Small scale testing is particularly useful for expensive processes e.g. additive manufacturing, multistage metal forming, layer-by-layer manufacturing at various length scales. The latter two examples are of particular interest due to non-uniform properties in the final product. In some cases, even the conventional process produce non-uniform properties as they are required by design. Compositionally graded materials – in which the composition varies with the given dimensions of the product / component, are good examples of these.

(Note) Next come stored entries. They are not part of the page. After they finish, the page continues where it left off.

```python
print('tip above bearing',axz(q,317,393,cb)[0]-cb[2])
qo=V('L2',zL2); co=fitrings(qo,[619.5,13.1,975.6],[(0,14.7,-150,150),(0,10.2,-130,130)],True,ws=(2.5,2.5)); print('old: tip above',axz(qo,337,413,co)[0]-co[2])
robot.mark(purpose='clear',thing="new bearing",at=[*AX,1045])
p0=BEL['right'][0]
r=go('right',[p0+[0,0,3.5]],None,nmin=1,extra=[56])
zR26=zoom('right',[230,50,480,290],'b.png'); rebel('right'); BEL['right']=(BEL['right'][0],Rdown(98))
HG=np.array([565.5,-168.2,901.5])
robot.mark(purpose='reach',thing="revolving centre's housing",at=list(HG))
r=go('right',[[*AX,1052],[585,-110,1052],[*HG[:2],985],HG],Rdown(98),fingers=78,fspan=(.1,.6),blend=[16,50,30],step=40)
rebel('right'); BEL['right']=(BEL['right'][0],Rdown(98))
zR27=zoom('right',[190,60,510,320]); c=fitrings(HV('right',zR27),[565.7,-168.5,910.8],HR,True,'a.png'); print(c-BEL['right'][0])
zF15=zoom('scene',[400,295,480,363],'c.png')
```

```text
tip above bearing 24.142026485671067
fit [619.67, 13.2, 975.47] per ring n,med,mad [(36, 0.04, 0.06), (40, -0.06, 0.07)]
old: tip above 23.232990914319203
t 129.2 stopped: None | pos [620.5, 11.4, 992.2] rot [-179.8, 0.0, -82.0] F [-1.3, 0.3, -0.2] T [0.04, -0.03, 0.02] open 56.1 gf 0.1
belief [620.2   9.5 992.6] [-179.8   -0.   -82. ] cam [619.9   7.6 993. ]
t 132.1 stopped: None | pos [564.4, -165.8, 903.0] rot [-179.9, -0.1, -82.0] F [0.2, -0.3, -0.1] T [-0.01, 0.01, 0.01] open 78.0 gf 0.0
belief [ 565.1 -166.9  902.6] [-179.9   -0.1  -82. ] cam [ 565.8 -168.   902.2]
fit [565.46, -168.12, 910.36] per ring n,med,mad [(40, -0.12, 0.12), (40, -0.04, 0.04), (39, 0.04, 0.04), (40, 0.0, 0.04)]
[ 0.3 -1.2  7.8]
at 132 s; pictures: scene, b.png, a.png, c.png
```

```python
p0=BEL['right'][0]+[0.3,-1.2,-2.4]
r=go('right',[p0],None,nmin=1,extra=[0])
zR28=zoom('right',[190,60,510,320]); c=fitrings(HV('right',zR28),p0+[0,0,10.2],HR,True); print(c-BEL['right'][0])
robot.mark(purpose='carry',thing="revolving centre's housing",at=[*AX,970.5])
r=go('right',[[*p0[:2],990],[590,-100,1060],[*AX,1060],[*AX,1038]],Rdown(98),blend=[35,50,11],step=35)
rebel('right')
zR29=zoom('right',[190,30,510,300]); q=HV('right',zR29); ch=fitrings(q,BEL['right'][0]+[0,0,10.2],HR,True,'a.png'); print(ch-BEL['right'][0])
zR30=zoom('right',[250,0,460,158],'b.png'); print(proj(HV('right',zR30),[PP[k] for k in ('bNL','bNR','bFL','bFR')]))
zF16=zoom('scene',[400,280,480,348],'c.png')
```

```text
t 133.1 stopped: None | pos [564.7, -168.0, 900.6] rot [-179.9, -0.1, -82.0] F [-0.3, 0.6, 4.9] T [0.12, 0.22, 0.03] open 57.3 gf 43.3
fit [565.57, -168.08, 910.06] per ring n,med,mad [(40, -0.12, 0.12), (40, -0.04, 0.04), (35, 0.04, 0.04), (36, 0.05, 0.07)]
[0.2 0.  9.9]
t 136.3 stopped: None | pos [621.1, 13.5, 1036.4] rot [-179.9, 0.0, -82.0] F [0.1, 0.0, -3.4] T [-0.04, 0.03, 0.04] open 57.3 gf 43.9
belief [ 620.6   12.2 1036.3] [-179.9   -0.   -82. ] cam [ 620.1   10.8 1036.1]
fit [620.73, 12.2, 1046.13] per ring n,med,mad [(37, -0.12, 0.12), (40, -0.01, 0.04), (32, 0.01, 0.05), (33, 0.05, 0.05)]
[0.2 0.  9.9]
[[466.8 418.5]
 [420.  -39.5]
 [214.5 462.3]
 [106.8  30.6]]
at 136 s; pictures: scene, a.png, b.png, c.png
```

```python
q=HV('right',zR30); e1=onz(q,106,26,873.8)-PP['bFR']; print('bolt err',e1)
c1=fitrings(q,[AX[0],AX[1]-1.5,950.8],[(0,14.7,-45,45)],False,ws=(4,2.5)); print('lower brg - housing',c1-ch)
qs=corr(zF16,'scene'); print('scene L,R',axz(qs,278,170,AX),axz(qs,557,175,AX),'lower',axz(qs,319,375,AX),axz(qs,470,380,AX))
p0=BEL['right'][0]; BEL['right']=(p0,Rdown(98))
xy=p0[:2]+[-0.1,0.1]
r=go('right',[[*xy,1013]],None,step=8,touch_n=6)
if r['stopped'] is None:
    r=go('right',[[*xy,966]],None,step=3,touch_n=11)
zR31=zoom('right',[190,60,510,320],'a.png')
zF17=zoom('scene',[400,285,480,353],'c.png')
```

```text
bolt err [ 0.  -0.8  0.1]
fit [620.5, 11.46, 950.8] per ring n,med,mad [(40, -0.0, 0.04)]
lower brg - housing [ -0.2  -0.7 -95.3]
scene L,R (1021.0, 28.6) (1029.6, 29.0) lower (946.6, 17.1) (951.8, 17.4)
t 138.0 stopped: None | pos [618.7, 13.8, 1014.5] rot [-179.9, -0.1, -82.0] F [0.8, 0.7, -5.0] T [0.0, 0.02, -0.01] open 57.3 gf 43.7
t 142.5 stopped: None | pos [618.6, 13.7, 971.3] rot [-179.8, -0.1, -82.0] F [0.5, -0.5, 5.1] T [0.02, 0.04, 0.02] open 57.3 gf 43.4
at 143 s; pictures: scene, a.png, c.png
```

Figure: Materials innovation finds the centerstage of innovation in the next generation technology. Current material, process and performance data are important for continuous improvement and for the innovations in manufacturing.
Predicting next processes
Similarly high throughput characterization of the materials is very critical. Application of scanning electron microscope (SEM) has been very useful since it can gather meaning data at mesoscale (microns) in short time, thanks to the automation and ML assisted algorithms for analyses.
ML method can eliminate long hit-and-trial-based expensive methodology of material design to smart discovery and deployment. A tangible effort is going on across the globe to curate, capture, generate and manage data and to come up with algorithms to predict the next processes and materials.
The materials and manufacturing community is continuing to witness a remarkable progress in synthesis and characterization targeting multicomponent materials e.g. high entropy alloys (HEAs). Such materials have a wide spectrum of compositions, phases, and properties but a very sparse dataset available currently.
In spite of current advances, there is a dire need of new materials to fulfil the growing demand of emerging technology with stringent regulations of carbon footprints, energy efficiency and environment conservation. This demand still wins against the evolving gamut of data science, machine learning, computer vision and generative AI. The community strives to holistically capture the full property hull of a given class of materials for addressing the target performance.
There is no doubt that AI/ML assisted modelling methodology is promising. The challenge remains for collecting reliable data, error quantification, uncertainty quantification, interpretable machine learning and applicability of ML models or transferability of knowledge from one material system to another material system. Similar challenge also remains for transferring small test data to component scale. A model is really useful when it is able to predict in real time – the part which is still in its infancy as a technology. This indicates the need of physics-based models that can fill the sparse dataset or can help generate hybrid models that are more inferable.
(Disclaimer: Prof. Alankar is Associate Professor, ICME and Materials Genome (ImaGen) Lab, Department of Mechanical Engineering, IIT Bombay. His team has been working on innovations in accelerated material design and digital manufacturing. Views in this article are personal.)